Speciale 25 novembre 2021. Se il passo della consapevolezza è il più difficile da compiere, le difficoltà immediatamente successive non sono affatto da meno.
C’è un’illustrazione dei Peanuts in cui Linus chiede a sua sorella Lucy: «Dove hai trovato la forza?» e Lucy gli risponde: «Siamo donne, tesoro, la forza trova noi.» Chiaramente non è una vignetta originale, ma ho sempre trovato questa frase molto vera ed è tornata prepotentemente viva nei miei pensieri dopo aver visto Maid. La miniserie Netflix, uscita lo scorso ottobre, si snoda in dieci puntate ed è tratta dal romanzo di Staphanie Land Donna delle pulizie. Lavoro duro, paga bassa e la volontà di sopravvivere di una madre. In poco più di nove ore ci viene raccontato un anno di vita di Alex, giovanissima madre che, per il bene di sua figlia e suo, decide di allontanarsi andare via di casa con la bambina.

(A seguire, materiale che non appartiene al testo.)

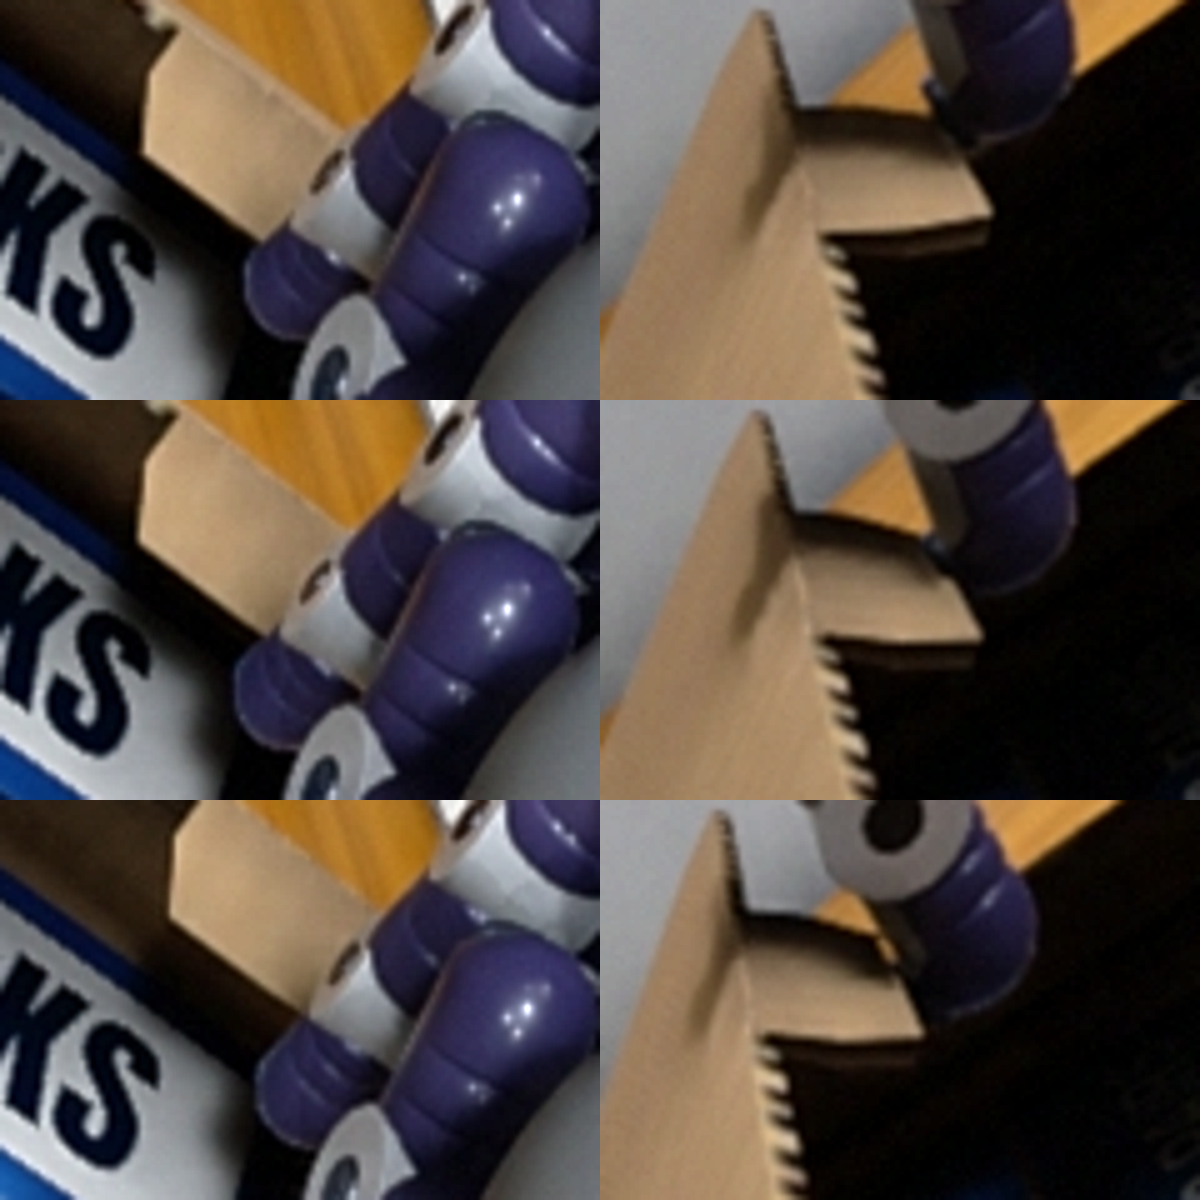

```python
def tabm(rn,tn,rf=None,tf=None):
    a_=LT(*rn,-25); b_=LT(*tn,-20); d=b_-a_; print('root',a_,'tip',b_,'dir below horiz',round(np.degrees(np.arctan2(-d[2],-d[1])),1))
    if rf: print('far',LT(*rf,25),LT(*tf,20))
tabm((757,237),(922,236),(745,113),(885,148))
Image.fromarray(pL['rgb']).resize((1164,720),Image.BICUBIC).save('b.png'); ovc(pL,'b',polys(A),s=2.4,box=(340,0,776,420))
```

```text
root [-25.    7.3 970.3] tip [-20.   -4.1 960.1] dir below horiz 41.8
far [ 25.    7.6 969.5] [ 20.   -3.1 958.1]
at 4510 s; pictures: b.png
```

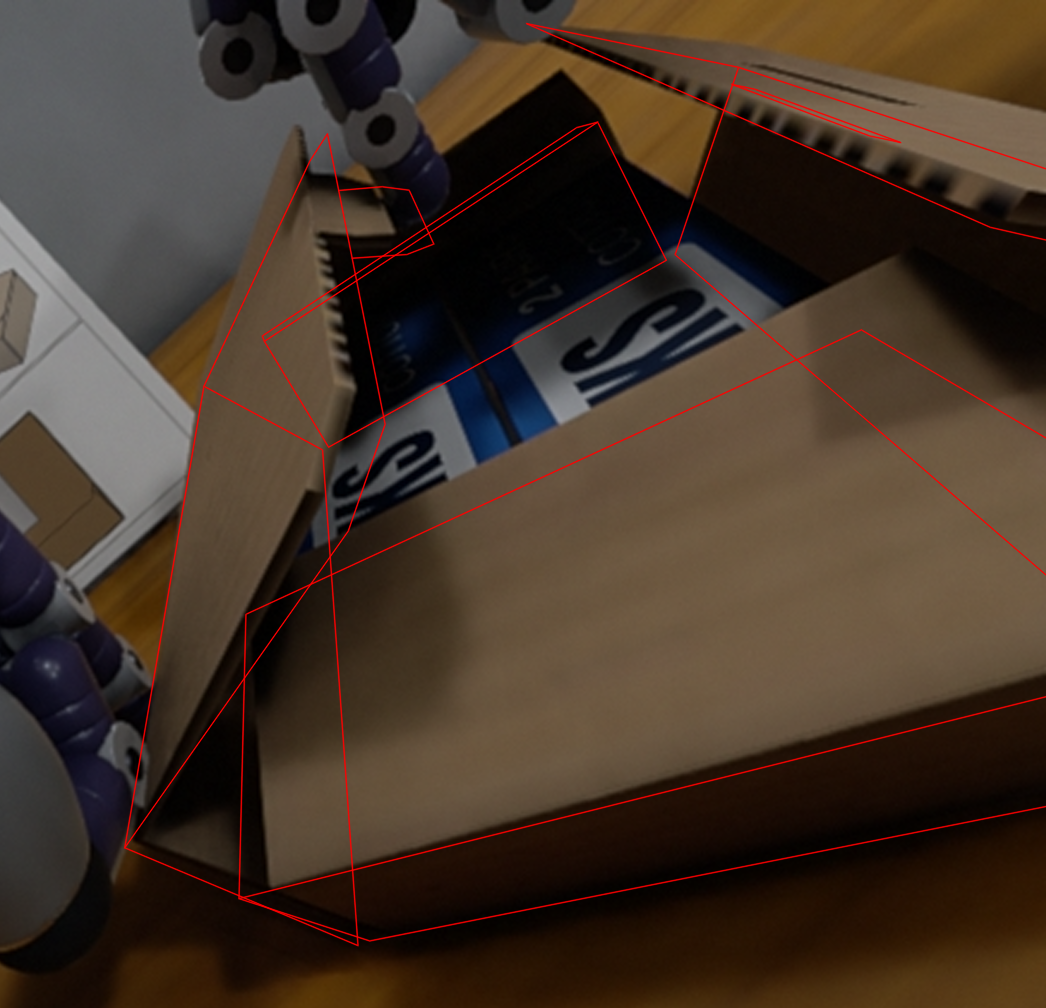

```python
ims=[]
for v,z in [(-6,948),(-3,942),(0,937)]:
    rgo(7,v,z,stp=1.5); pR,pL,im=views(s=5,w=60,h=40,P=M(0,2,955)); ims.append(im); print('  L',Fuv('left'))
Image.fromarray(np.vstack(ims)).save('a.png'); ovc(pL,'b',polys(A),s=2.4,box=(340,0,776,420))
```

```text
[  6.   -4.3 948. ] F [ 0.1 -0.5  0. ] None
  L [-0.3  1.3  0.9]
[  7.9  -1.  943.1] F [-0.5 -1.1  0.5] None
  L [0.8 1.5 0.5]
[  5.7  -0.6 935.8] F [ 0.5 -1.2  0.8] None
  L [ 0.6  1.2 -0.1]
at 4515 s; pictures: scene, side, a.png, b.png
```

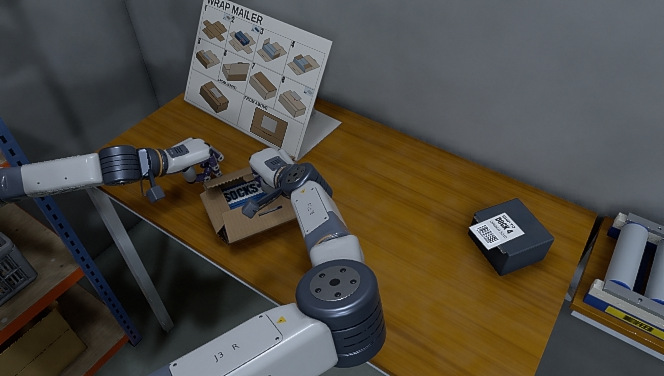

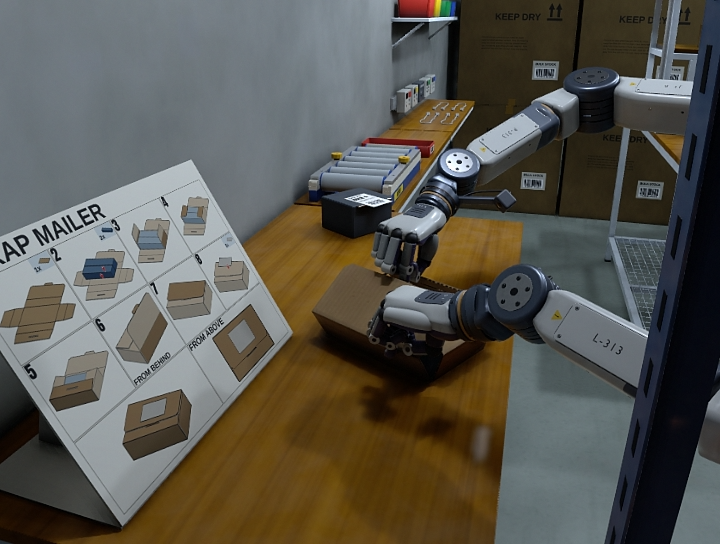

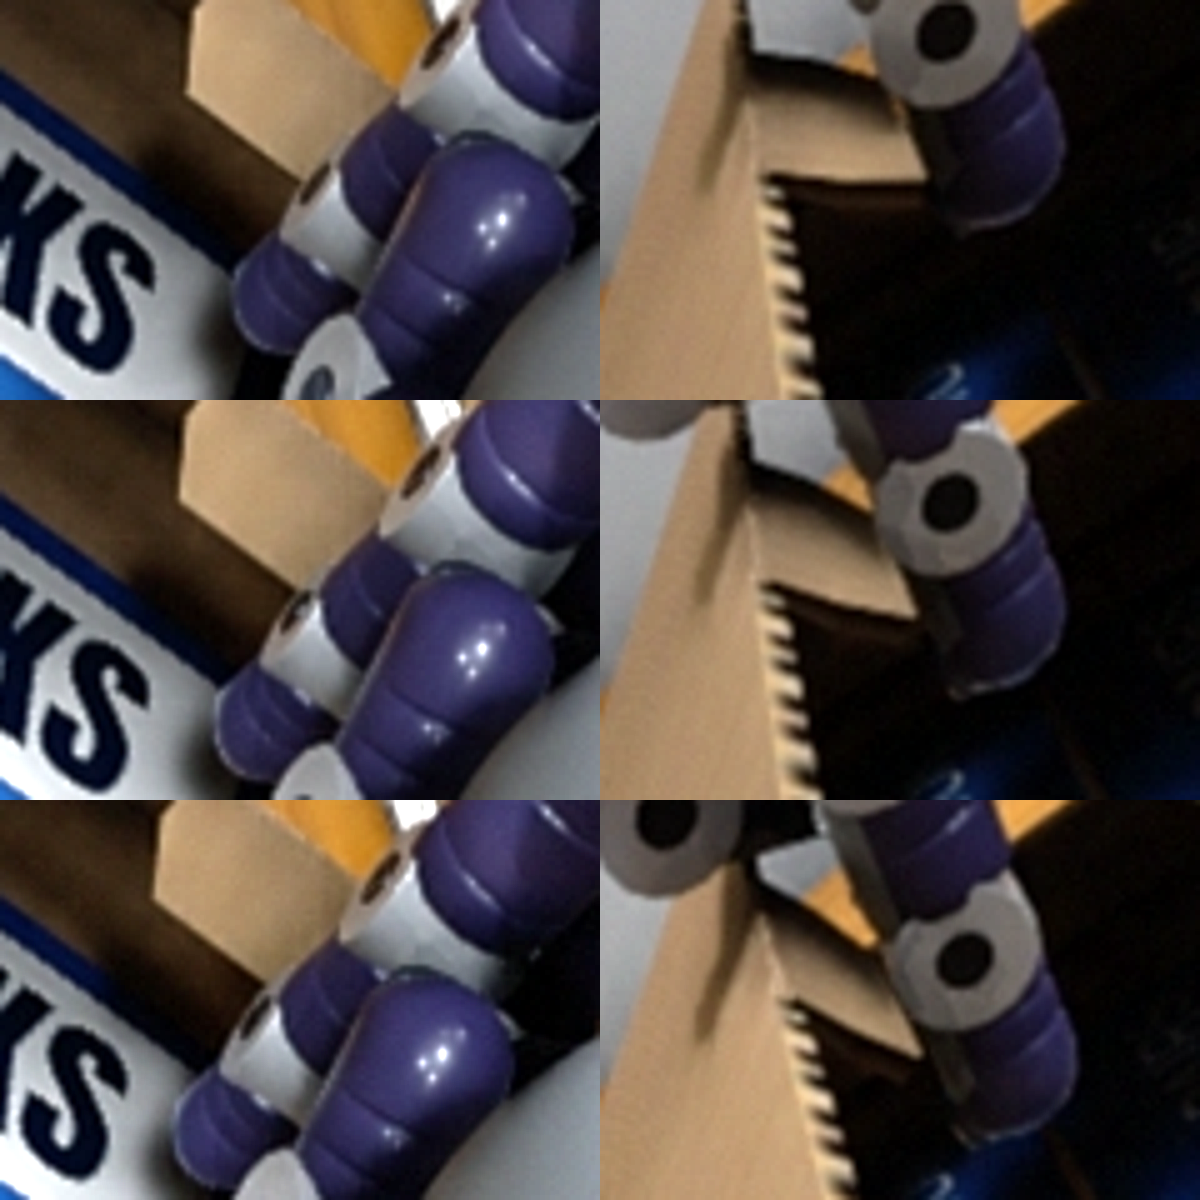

Ma da cosa scappa Alex? Scappa da una realtà che le sta stretta da un po’ ma che, una sera, le ha messo una gran paura addosso. Scappa da una situazione di violenza psicologica che lei stessa non sa nemmeno riconoscere, che sminuisce, ma che istintivamente capisce sbagliata. Ha pochi dollari in tasca e non sa dove andare. Si rivolge ai servizi sociali che non possono fare più di tanto. Trova un lavoro sottopagato e insufficiente al sostentamento suo e di sua figlia e userà dei sussidi che l’aiuteranno solo marginalmente. È sola, Alex, sua madre non la sostiene, anzi è quasi d’intralcio, e il sistema non la tutela. La sua lotta non è solo contro una cultura sbagliata, un circolo vizioso da cui lei e chi ha intorno non riesce a uscire, spesso non riconoscendone il pericolo, ma anche contro una società che affossa la volontà delle donne che vogliono farcela perché non dà loro i mezzi per rialzarsi.
Guardando questa serie mi sono resa conto di quanta solitudine ci sia in certe situazioni, della scarsa empatia, delle gabbie morali e sociali in cui le donne sono ancora costrette. Nella nostra intervista a Giovanna Sottosanti, presidente dell’associazione 365GiorniAlFemminile, vi abbiamo parlato di centri antiviolenza e di case rifugio, ma abbiamo sottolineato anche l’importanza della sensibilizzazione e della presa di coscienza della donna abusata. Questo è un passo molto difficile da compiere, sia per paura che per ignoranza, molto spesso per non consapevolezza. C’è una scena emblematica nella seconda puntata della serie. Alex parla con l’assistente sociale che le propone la casa rifugio, questo lo scambio:
«Ci sono dei letti al ricovero per vittime di violenza domestica ma non sei stata maltrattata.»
«Già, non vorrei togliere un letto a chi ha subito un vero abuso.»
«Un vero abuso? Spiegati meglio.»
«Botte, ferite.»
«E gli abusi finti quali sono? L’intimidazione? le minacce? Il controllo?»
Da quel momento in poi Alex si rende conto di essere vittima di violenza psicologica e comincia il suo cammino verso la propria autonomia. Senza una piena coscienza di quello che sta accadendo è molto difficile tirarsene fuori, ma ci sono molte altre difficoltà che arrivano dopo. Queste difficoltà si possono affrontare se si crea una rete d’aiuto e se la società si deciderà, una volta per tutte, a snellire certi procedimenti e dare una mano concreta a chi ne ha bisogno. Però, se l’evoluzione burocratica procede a passi più che lenti, almeno sulla solidarietà delle donne dovremmo poter contare. Importantissimo è il sostegno e ancora di più tendere una mano, cosa che (quasi) nessuno ha fatto con Alex nella serie e con Stephanie nel libro, ma che invece è la prima cosa da fare per far uscire una donna dal pozzo nero in cui è rinchiusa.